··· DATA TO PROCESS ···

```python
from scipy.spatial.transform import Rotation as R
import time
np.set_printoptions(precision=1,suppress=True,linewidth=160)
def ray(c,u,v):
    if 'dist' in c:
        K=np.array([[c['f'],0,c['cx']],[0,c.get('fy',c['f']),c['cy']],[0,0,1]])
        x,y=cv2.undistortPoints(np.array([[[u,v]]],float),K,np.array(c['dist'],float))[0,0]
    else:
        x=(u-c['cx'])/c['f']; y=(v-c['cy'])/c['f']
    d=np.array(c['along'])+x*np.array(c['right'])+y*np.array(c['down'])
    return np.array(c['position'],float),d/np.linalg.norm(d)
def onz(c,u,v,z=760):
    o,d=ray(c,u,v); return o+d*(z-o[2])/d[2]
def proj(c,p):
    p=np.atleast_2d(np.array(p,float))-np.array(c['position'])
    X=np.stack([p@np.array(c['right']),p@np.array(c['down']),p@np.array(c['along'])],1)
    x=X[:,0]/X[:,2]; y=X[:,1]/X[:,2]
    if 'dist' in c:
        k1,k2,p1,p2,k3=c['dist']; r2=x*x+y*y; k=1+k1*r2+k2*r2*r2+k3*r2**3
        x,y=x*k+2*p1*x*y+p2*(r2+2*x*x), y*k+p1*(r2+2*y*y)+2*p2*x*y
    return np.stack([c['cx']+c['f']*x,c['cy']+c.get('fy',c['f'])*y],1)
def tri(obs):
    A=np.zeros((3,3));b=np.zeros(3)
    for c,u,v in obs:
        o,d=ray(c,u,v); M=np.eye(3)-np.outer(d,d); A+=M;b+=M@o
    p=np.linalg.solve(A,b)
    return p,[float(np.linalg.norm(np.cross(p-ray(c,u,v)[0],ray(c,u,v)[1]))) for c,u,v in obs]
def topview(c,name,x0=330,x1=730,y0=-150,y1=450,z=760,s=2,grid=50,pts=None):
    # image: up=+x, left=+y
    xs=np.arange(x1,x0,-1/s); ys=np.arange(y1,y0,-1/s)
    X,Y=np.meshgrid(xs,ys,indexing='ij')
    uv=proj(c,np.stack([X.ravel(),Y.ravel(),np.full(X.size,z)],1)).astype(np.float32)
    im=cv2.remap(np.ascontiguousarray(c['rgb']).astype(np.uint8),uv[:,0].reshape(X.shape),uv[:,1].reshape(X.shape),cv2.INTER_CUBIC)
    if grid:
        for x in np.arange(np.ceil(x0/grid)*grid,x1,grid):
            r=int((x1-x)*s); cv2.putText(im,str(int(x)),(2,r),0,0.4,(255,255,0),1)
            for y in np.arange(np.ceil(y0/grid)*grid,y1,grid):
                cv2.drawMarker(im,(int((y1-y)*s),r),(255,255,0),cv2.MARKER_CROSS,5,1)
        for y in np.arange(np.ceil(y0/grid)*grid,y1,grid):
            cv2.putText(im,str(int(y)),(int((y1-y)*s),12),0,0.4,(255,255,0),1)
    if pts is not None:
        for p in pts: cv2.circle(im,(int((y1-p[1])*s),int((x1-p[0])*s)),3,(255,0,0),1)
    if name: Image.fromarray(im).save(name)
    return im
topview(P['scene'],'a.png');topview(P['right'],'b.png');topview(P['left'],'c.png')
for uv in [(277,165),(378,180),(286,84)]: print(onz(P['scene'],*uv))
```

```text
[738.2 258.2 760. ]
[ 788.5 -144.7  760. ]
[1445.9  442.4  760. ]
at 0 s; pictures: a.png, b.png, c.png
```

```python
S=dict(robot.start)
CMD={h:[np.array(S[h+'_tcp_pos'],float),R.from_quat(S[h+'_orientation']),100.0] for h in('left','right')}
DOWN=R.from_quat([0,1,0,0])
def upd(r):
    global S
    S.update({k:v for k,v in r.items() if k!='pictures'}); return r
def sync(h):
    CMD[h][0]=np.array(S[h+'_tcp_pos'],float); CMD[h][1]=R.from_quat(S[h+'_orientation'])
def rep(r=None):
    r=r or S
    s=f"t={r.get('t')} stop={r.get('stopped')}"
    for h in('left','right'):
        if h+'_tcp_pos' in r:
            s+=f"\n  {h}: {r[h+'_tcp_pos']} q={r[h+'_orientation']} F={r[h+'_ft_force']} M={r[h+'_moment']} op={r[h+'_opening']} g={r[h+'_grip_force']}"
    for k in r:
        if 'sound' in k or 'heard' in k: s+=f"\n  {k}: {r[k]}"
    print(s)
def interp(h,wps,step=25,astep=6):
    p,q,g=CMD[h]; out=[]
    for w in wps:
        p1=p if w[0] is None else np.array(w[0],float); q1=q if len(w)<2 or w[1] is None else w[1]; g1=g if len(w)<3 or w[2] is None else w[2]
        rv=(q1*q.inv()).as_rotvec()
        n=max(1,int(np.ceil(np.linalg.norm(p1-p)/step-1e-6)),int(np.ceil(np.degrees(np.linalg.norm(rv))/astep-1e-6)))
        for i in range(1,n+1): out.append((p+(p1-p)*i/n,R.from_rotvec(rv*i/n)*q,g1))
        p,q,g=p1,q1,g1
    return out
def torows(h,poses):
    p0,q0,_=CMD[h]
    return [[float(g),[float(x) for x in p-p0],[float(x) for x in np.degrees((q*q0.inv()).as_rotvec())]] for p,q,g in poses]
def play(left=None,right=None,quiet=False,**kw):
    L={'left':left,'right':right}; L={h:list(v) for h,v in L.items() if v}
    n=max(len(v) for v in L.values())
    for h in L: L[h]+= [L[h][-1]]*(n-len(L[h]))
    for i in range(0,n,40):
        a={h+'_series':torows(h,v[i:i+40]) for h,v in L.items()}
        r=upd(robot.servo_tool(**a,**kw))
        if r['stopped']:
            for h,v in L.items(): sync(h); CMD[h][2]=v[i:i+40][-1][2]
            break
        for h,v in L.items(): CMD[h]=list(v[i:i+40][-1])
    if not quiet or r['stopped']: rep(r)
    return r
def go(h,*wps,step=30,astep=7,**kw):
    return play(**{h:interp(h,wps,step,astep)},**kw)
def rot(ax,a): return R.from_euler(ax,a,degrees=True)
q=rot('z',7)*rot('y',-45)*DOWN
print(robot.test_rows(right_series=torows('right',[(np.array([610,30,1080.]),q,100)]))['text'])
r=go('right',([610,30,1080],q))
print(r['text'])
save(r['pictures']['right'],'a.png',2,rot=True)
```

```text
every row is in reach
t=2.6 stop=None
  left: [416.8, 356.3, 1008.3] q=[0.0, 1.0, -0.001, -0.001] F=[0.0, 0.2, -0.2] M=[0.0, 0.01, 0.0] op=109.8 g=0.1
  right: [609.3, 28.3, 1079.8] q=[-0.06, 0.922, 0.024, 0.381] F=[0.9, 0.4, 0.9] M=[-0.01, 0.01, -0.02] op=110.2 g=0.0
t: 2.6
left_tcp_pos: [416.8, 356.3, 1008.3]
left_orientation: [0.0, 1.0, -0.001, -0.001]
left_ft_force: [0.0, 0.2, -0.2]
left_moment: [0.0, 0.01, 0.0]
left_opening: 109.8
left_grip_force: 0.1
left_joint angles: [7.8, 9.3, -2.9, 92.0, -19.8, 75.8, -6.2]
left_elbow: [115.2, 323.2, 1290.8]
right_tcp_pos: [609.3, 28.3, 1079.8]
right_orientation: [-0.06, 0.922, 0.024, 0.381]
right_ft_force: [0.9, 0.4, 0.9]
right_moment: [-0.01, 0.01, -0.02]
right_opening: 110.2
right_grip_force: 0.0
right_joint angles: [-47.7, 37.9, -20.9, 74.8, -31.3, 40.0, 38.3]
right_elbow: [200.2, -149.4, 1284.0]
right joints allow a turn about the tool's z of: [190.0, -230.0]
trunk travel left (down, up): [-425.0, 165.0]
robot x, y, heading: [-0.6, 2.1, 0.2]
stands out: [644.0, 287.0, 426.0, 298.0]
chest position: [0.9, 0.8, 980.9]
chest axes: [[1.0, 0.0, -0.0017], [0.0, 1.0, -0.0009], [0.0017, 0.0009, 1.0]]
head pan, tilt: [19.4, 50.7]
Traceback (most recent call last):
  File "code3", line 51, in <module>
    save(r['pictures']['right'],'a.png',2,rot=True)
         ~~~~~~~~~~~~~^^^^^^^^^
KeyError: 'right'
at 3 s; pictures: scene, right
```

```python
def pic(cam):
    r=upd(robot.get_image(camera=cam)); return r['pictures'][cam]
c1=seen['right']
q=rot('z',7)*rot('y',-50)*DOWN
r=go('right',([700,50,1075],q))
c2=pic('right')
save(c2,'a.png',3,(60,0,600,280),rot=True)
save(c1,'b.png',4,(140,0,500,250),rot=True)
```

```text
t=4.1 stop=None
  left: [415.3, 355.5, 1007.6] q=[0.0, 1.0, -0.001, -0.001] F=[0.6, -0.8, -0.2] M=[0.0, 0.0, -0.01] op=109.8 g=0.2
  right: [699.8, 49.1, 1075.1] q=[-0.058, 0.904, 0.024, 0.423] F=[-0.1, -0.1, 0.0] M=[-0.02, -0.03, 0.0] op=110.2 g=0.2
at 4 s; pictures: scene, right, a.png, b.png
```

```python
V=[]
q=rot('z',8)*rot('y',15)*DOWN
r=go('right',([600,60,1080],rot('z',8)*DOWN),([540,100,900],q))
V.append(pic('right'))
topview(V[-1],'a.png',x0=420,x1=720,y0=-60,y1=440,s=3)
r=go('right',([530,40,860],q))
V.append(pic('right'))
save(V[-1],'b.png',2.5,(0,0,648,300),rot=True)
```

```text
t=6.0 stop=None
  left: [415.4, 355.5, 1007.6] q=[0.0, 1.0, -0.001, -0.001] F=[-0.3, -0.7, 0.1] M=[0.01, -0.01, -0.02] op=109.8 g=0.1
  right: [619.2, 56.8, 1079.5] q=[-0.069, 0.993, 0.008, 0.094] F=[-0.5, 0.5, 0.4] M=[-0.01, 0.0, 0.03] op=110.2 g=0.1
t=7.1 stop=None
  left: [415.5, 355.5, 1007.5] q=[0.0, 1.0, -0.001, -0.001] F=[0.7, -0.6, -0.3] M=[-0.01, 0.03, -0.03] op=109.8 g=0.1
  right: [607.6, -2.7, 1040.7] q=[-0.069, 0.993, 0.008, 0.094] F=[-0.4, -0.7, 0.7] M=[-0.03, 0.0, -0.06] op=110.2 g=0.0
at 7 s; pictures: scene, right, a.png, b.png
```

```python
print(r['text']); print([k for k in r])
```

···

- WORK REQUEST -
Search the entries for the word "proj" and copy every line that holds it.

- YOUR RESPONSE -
def proj(c,p):
    uv=proj(c,np.stack([X.ravel(),Y.ravel(),np.full(X.size,z)],1)).astype(np.float32)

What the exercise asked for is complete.